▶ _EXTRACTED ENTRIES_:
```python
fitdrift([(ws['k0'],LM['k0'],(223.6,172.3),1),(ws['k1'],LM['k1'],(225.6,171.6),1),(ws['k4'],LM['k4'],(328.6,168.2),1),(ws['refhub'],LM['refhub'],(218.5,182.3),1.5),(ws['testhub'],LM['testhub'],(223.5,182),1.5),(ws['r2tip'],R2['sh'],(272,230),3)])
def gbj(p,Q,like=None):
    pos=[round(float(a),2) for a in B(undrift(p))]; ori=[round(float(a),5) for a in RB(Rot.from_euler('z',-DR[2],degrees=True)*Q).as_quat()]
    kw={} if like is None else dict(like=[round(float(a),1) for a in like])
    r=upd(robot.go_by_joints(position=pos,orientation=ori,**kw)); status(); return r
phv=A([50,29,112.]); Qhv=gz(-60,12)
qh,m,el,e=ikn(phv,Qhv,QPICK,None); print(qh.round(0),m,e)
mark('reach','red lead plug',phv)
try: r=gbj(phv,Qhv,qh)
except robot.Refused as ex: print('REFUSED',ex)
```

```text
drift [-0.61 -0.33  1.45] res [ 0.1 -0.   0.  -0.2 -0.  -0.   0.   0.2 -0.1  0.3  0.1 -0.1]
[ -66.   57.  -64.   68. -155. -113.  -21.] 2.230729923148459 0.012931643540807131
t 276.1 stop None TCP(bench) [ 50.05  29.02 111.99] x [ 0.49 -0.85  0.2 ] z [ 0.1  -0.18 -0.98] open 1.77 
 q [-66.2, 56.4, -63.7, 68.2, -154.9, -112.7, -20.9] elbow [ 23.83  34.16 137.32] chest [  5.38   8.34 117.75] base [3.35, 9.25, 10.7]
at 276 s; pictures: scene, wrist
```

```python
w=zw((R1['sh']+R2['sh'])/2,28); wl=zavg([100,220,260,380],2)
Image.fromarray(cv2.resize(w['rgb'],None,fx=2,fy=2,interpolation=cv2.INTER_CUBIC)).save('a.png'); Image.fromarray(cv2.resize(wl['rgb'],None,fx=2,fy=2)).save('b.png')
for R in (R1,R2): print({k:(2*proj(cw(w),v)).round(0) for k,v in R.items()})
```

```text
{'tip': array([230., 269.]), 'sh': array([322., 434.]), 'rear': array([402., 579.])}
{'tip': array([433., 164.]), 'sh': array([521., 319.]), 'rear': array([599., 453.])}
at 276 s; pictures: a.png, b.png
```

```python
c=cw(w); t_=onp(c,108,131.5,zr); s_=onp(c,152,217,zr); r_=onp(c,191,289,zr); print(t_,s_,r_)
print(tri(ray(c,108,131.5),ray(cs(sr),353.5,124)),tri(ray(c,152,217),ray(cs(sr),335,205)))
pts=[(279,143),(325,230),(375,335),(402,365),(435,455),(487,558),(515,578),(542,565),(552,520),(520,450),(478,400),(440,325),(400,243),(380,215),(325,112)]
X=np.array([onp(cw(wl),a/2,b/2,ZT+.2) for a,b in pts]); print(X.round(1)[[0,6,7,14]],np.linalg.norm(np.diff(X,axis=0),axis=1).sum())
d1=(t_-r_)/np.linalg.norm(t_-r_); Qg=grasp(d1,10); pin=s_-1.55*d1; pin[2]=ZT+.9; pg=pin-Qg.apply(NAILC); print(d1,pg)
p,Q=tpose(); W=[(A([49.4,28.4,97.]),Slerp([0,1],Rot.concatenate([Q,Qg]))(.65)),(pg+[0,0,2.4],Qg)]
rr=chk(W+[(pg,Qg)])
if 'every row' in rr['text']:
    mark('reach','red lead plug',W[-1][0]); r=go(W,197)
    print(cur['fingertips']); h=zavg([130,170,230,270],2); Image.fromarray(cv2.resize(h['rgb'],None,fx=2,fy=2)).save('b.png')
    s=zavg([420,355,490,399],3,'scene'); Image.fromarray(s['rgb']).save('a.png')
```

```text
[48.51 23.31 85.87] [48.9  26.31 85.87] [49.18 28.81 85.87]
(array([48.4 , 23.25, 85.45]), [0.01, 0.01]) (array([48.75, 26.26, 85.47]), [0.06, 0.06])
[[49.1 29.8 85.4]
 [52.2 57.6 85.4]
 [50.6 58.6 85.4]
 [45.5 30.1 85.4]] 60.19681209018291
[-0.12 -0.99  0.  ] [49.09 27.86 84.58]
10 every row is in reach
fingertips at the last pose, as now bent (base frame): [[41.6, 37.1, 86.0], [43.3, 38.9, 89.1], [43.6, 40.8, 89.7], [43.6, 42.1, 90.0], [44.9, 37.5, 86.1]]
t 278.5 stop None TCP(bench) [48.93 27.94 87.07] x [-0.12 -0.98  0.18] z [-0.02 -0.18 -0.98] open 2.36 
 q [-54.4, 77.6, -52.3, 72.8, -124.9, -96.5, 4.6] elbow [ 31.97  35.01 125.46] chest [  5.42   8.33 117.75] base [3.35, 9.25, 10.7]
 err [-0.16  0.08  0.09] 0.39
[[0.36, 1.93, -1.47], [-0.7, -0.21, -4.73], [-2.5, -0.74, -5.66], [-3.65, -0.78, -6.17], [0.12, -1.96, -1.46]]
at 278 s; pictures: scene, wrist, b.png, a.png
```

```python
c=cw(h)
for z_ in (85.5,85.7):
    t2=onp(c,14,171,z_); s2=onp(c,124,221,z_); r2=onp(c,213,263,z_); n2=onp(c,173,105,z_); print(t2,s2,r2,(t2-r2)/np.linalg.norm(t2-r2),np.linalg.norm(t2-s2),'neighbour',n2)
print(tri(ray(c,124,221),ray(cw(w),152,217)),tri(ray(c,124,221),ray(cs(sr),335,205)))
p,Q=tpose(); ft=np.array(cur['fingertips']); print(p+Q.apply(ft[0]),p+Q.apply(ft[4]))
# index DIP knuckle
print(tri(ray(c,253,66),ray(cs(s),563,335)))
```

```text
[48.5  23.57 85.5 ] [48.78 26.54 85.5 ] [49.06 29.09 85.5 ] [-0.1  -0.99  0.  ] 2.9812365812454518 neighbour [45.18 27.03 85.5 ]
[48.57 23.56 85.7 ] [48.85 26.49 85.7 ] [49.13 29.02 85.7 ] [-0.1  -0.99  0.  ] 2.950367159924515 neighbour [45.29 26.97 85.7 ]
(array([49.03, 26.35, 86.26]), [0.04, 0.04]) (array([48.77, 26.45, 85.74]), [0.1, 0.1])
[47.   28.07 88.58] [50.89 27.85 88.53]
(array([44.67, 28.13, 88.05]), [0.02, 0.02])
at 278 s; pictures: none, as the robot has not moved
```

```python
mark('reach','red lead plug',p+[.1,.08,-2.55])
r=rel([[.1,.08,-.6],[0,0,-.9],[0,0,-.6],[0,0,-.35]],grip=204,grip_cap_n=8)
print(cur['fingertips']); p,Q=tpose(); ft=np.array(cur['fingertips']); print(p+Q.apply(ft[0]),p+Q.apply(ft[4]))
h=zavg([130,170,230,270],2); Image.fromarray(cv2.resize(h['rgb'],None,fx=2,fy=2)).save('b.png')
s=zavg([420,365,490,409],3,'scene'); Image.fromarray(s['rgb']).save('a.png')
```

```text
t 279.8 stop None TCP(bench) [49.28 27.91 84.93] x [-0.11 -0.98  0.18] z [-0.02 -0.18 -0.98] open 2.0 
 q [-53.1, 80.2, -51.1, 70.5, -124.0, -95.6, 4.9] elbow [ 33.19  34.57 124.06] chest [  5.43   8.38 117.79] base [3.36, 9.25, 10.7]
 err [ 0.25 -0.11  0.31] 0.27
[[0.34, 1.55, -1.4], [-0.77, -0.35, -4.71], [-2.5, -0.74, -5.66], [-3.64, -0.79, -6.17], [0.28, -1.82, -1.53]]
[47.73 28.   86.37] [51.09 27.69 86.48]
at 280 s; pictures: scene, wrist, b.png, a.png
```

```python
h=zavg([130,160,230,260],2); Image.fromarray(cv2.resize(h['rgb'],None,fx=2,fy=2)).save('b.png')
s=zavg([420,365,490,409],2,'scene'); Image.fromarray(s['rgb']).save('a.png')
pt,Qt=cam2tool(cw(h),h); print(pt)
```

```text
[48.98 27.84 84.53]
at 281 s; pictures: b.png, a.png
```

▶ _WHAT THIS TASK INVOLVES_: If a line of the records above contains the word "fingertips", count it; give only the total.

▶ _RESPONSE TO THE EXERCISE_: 4